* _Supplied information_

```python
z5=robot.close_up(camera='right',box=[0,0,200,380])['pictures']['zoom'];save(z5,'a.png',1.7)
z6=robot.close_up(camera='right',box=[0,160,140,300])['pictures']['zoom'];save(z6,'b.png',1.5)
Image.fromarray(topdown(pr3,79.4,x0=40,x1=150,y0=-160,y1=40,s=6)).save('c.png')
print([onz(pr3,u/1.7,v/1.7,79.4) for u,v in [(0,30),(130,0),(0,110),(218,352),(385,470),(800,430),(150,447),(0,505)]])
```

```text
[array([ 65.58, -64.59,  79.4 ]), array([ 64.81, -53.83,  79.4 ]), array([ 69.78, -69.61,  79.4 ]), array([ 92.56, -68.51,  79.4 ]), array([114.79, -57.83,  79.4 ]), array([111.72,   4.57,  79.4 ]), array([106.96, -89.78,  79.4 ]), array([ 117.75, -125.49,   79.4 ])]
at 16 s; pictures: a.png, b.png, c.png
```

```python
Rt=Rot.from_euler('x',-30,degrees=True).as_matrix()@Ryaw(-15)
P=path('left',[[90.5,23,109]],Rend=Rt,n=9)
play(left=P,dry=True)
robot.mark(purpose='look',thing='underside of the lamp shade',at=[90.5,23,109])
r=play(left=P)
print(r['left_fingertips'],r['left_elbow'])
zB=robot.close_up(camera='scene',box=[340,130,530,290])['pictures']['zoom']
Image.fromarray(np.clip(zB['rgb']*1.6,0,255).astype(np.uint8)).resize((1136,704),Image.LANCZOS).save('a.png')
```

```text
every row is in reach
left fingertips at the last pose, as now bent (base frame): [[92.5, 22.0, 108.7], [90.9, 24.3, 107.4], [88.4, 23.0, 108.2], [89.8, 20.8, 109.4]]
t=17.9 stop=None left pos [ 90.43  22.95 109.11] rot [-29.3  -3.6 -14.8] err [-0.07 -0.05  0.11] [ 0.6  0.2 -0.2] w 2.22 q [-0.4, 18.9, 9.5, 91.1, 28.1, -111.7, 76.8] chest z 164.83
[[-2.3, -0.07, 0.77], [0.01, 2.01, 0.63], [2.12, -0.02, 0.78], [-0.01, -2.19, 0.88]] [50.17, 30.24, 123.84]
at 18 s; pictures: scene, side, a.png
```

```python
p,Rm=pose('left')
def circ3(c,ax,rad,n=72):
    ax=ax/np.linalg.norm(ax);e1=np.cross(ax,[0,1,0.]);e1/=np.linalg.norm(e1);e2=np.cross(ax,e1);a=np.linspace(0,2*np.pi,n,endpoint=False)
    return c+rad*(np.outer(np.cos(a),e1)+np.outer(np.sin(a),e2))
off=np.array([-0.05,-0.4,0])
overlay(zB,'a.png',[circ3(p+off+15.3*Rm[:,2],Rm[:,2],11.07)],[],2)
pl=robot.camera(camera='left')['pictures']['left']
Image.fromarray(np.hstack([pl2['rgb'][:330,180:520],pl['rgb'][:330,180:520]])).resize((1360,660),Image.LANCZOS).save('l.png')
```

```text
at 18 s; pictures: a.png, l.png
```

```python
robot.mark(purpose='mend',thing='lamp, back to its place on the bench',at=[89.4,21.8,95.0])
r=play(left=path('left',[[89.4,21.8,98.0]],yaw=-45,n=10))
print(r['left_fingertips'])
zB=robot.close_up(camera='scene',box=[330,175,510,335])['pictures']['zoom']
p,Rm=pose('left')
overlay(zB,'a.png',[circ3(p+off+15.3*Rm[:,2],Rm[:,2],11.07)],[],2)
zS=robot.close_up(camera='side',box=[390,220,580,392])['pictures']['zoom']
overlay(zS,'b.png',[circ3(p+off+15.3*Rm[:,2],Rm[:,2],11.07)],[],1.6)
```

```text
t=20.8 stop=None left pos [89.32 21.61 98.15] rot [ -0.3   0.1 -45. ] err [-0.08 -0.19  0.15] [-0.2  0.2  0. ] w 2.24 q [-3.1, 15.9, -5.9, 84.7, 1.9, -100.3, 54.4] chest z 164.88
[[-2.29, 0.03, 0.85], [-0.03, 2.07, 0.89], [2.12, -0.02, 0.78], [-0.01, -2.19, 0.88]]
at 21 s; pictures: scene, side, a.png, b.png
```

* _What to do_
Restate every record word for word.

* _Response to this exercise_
```python
z5=robot.close_up(camera='right',box=[0,0,200,380])['pictures']['zoom'];save(z5,'a.png',1.7)
z6=robot.close_up(camera='right',box=[0,160,140,300])['pictures']['zoom'];save(z6,'b.png',1.5)
Image.fromarray(topdown(pr3,79.4,x0=40,x1=150,y0=-160,y1=40,s=6)).save('c.png')
print([onz(pr3,u/1.7,v/1.7,79.4) for u,v in [(0,30),(130,0),(0,110),(218,352),(385,470),(800,430),(150,447),(0,505)]])
```

```text
[array([ 65.58, -64.59,  79.4 ]), array([ 64.81, -53.83,  79.4 ]), array([ 69.78, -69.61,  79.4 ]), array([ 92.56, -68.51,  79.4 ]), array([114.79, -57.83,  79.4 ]), array([111.72,   4.57,  79.4 ]), array([106.96, -89.78,  79.4 ]), array([ 117.75, -125.49,   79.4 ])]
at 16 s; pictures: a.png, b.png, c.png
```

```python
Rt=Rot.from_euler('x',-30,degrees=True).as_matrix()@Ryaw(-15)
P=path('left',[[90.5,23,109]],Rend=Rt,n=9)
play(left=P,dry=True)
robot.mark(purpose='look',thing='underside of the lamp shade',at=[90.5,23,109])
r=play(left=P)
print(r['left_fingertips'],r['left_elbow'])
zB=robot.close_up(camera='scene',box=[340,130,530,290])['pictures']['zoom']
Image.fromarray(np.clip(zB['rgb']*1.6,0,255).astype(np.uint8)).resize((1136,704),Image.LANCZOS).save('a.png')
```

```text
every row is in reach
left fingertips at the last pose, as now bent (base frame): [[92.5, 22.0, 108.7], [90.9, 24.3, 107.4], [88.4, 23.0, 108.2], [89.8, 20.8, 109.4]]
t=17.9 stop=None left pos [ 90.43  22.95 109.11] rot [-29.3  -3.6 -14.8] err [-0.07 -0.05  0.11] [ 0.6  0.2 -0.2] w 2.22 q [-0.4, 18.9, 9.5, 91.1, 28.1, -111.7, 76.8] chest z 164.83
[[-2.3, -0.07, 0.77], [0.01, 2.01, 0.63], [2.12, -0.02, 0.78], [-0.01, -2.19, 0.88]] [50.17, 30.24, 123.84]
at 18 s; pictures: scene, side, a.png
```

```python
p,Rm=pose('left')
def circ3(c,ax,rad,n=72):
    ax=ax/np.linalg.norm(ax);e1=np.cross(ax,[0,1,0.]);e1/=np.linalg.norm(e1);e2=np.cross(ax,e1);a=np.linspace(0,2*np.pi,n,endpoint=False)
    return c+rad*(np.outer(np.cos(a),e1)+np.outer(np.sin(a),e2))
off=np.array([-0.05,-0.4,0])
overlay(zB,'a.png',[circ3(p+off+15.3*Rm[:,2],Rm[:,2],11.07)],[],2)
pl=robot.camera(camera='left')['pictures']['left']
Image.fromarray(np.hstack([pl2['rgb'][:330,180:520],pl['rgb'][:330,180:520]])).resize((1360,660),Image.LANCZOS).save('l.png')
```

```text
at 18 s; pictures: a.png, l.png
```

```python
robot.mark(purpose='mend',thing='lamp, back to its place on the bench',at=[89.4,21.8,95.0])
r=play(left=path('left',[[89.4,21.8,98.0]],yaw=-45,n=10))
print(r['left_fingertips'])
zB=robot.close_up(camera='scene',box=[330,175,510,335])['pictures']['zoom']
p,Rm=pose('left')
overlay(zB,'a.png',[circ3(p+off+15.3*Rm[:,2],Rm[:,2],11.07)],[],2)
zS=robot.close_up(camera='side',box=[390,220,580,392])['pictures']['zoom']
overlay(zS,'b.png',[circ3(p+off+15.3*Rm[:,2],Rm[:,2],11.07)],[],1.6)
```

```text
t=20.8 stop=None left pos [89.32 21.61 98.15] rot [ -0.3   0.1 -45. ] err [-0.08 -0.19  0.15] [-0.2  0.2  0. ] w 2.24 q [-3.1, 15.9, -5.9, 84.7, 1.9, -100.3, 54.4] chest z 164.88
[[-2.29, 0.03, 0.85], [-0.03, 2.07, 0.89], [2.12, -0.02, 0.78], [-0.01, -2.19, 0.88]]
at 21 s; pictures: scene, side, a.png, b.png
```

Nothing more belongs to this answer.